In this paper we presented two approaches to demonstrate the importance of reporting complete procedures of identifying patients from the DNPR. In practice, other approaches can be used, for example, researchers might identify patients who had a primary or a secondary diagnosis of a disease of interest,¹³ patients who had a primary diagnosis of disease of interest leaving alone other kinds of information.^14,15 Which approach should be used depends on type of disease and purpose of research and needs to be explored further, which was, however, beyond the scope of this study.
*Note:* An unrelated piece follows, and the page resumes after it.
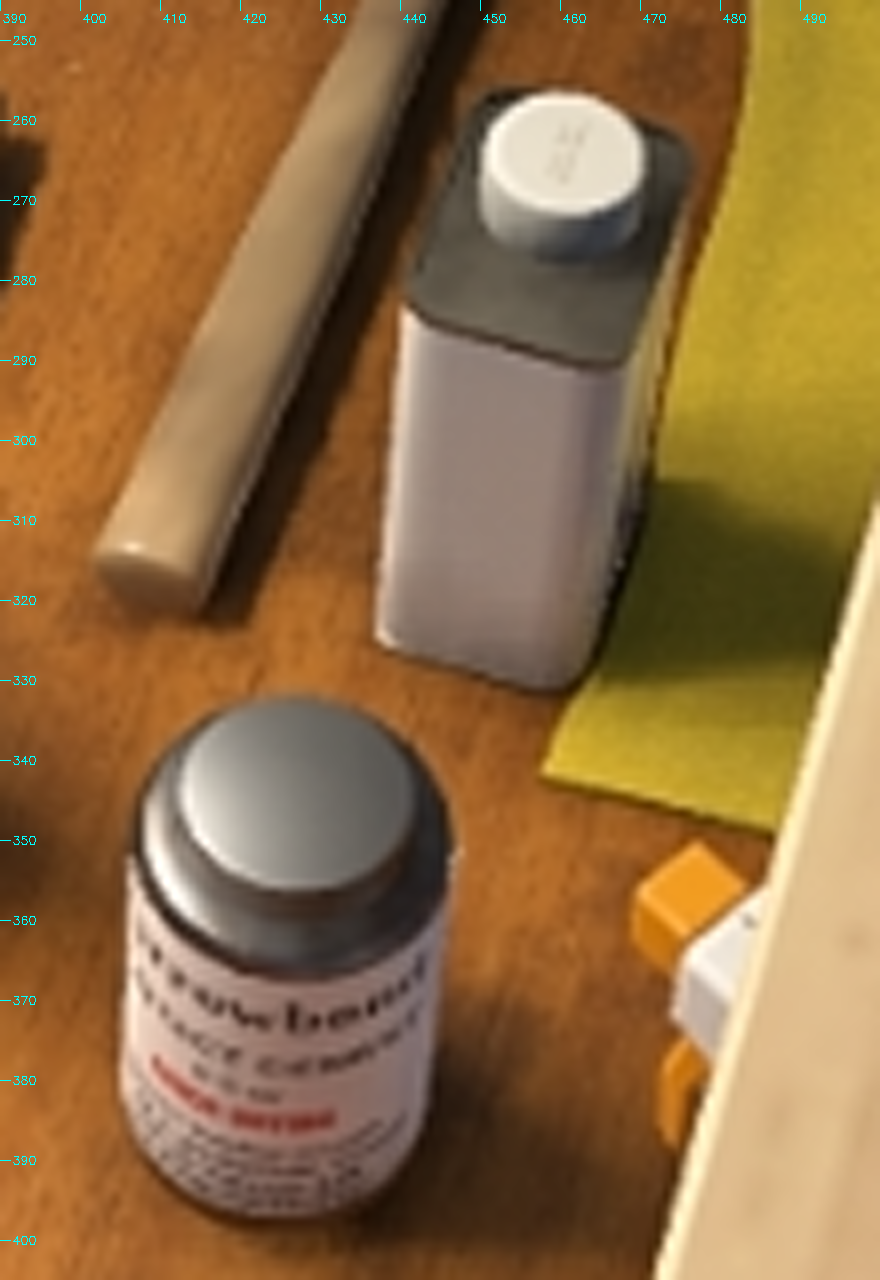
The Danish National Patient Registry (DNPR) is a valuable resource for research. Researchers should be well notified about the structure and contents of the DNPR, which could help them to make decision when they extract the information from the DNPR. In practice, the inclusion or exclusion criteria in identifying patients is related to balance between acceptable sensitivity and specificity given the aims of a specific study. More research is needed to explore the optimal way of identifying patients of interest in different conditions like stroke with an abrupt onset, cancer with a chronic process, febrile seizure that occurs in early life or dementia that occurs in elderly. The appropriate approach might vary for studies depending on preferred sensitivity or specificity of a diagnosis.

Increasing use of health administrative data calls for guidance on better use of the data. Accurate identification of patients of interest means less misclassification of exposure, outcomes, and confounders in research. Accuracy of diagnostic codes depends on multiple factors including database quality, the specific condition being identified, and the validity of the codes in patient groups as mentioned in a systematic review.¹⁶ The authors of the review recommended complete and accurate reporting of algorithm of identifying patients in validation research and having a clear label of studies as using health administrative data.¹⁶ The STROBE and RECORD statement should be further applied in preparing articles.

Conclusions

This descriptive study demonstrated two approaches that researchers might use in identifying patients with a disease identified quite different proportion of persons with the diagnosis. We advocate that researchers should report the complete procedures of identifying patients from the DNPR, and validate the approach if necessary for making research findings reproducible and comparable and for better use of the Danish health data.